That's a little outside of the specific question I was asking, so I feel like an addition is warranted; I'll try to return to the main topic where possible as well.

My outside knowledge is that a medical facility focuses on: diagnosis, confirmation of diagnosis, selection of treatment along with annotations about EXCEPTIONS to standard treatment, finally actual treatment. I'd like for doctors to focus more on the keen observation and decision parts and would not mind automated transcription of doctor / patient interactions to be reviewed and possibly have a summary forward (but not replacement of actual data) added by other staff. That might be an opportunity to hire/train other types of staff and gain experience in a more concrete way; much like the source article wants to make it easier for potential experts to grow in to a job.

If there's a typical outcome given an input it's important to document the decisions that affected the selection of non-generic courses of action - exceptions are things that should be known in the future. That's something that any worker should do.

The NTSB, as seen in a different recent hacker-news linked article, has excellent postmortems, even for incidents which only came close to being disastrous. A cascade of failures and lack of good decision processes seem to be the typical cause and review with recommendations on how to prevent them from occurring in the future is good. An honest mistake or poor circumstances for otherwise good people are worthy of overlooking and avoiding in the future. Lack of training can be identified and refresher courses or other supplementary training can improve the situation for everyone. Much like making sure someone is addressing problems in their job and growing to accommodate the required work.

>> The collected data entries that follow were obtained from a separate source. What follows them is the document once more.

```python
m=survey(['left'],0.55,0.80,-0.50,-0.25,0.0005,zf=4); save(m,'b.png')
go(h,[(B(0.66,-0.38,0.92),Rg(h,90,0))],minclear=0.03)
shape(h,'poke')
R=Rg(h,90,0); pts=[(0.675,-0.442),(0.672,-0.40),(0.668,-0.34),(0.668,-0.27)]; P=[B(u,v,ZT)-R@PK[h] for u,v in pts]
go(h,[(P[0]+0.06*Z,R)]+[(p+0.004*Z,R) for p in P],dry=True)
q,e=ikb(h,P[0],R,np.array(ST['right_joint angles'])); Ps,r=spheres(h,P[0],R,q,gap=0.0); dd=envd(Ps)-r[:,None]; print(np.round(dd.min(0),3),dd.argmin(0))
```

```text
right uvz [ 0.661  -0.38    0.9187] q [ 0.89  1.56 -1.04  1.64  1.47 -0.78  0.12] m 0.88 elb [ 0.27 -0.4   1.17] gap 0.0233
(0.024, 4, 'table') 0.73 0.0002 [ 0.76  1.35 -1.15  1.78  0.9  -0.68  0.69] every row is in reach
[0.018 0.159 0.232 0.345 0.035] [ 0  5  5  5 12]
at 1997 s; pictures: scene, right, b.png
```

Though there might be a bad fit for a job; either someone not able to do the expected work of an individual in that position, a job that's poorly defined and/or not broken up in to manageable units of work, or a worker that is a bad actor to some degree. All of those defects are situations that review and recommendations for remediation should address and resolve.

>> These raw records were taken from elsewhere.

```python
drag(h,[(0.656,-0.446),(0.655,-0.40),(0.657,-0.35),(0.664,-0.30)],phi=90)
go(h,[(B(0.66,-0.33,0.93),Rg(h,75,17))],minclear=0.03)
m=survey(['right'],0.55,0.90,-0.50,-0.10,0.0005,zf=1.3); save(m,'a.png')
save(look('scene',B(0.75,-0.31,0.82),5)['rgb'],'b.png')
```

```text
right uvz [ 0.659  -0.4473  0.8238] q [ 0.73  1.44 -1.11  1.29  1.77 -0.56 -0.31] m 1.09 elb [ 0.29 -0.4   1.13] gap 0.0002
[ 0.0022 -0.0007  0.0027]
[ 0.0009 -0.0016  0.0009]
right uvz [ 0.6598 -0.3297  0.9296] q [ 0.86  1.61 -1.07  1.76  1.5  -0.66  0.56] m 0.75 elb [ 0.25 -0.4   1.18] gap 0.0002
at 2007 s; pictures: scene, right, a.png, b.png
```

In your specific case, I believe having a single payer system would improve the outcome related to the above considerations. Affected individuals would still be covered by 'the system', good doctors would not be burdened by specific negative outcomes that happened to occur under their care, and bad workers of any type would be removed.

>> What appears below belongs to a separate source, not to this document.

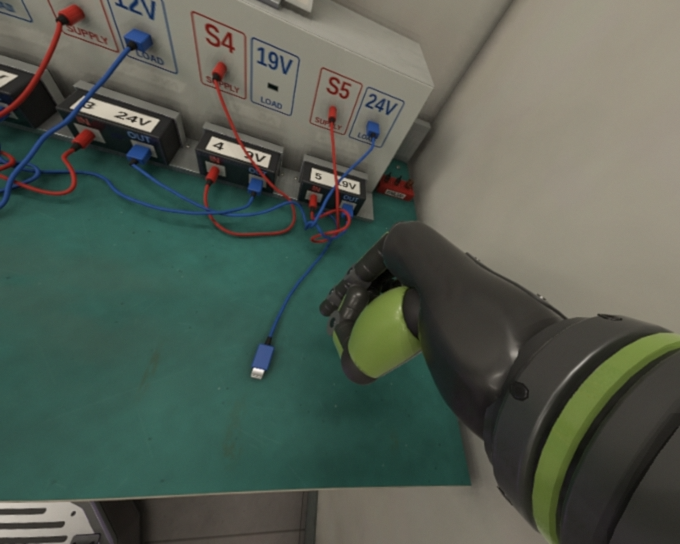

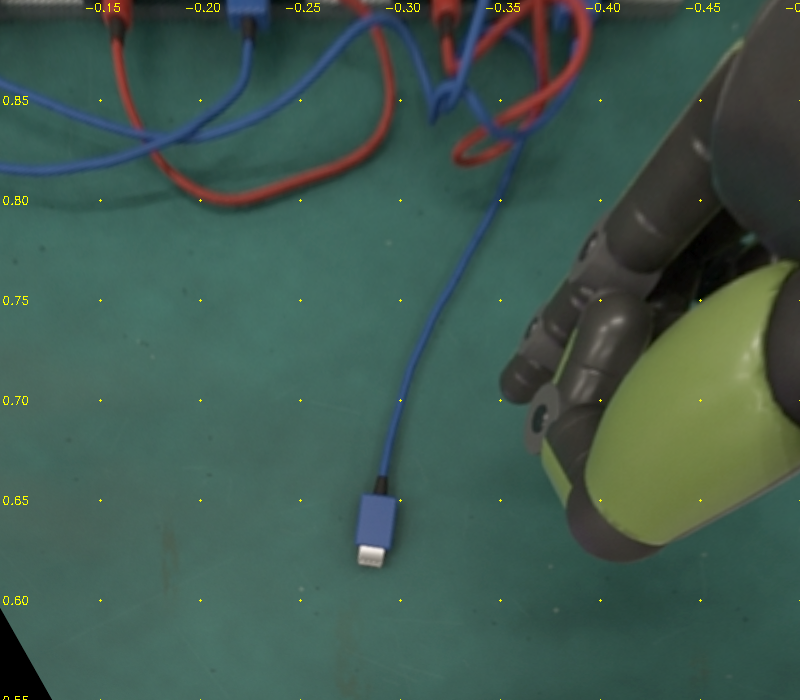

The actual outcome of individual patients shouldn't factor in to compensation. However addressing that in detail is clearly off the main topic.

I think it is both ethical and practical to recognize and classify cases that are bad fits for a given worker and to attempt to route them to someone that is a proper fit; while providing the best intermediate care and transition possible.

Also of note is that for a 'single payer' system the costs SHOULD be divorced from the actual treatment; though might be a considered criteria when a given standard of treatment is selected.


2. > I'd like for doctors to focus more on the keen observation and decision parts and would not mind automated transcription of doctor / patient interactions to be reviewed and possibly have a summary forward (but not replacement of actual data) added by other staff.

The patient history we track isn't a literal transcript: it's a transcript of what we find pertinent from our clinical interview and observations. The word "pertinent" there is key; it's intimately and inseparably attached to our decision-making process and diagnostics. Think of it as a persuasive essay. The facts and the deliberation are what a medical historty is, not just a list of data. Med students spend half of med school learning the very basics of this.

> That might be an opportunity to hire/train other types of staff and gain experience in a more concrete way; much like the source article wants to make it easier for potential experts to grow in to a job.

In learning hospitals, we already have residents and med students doing this. And then an attending will come and do it again, because we're better, and this is a learned skill built around our clinical acumen, not a literal transcription.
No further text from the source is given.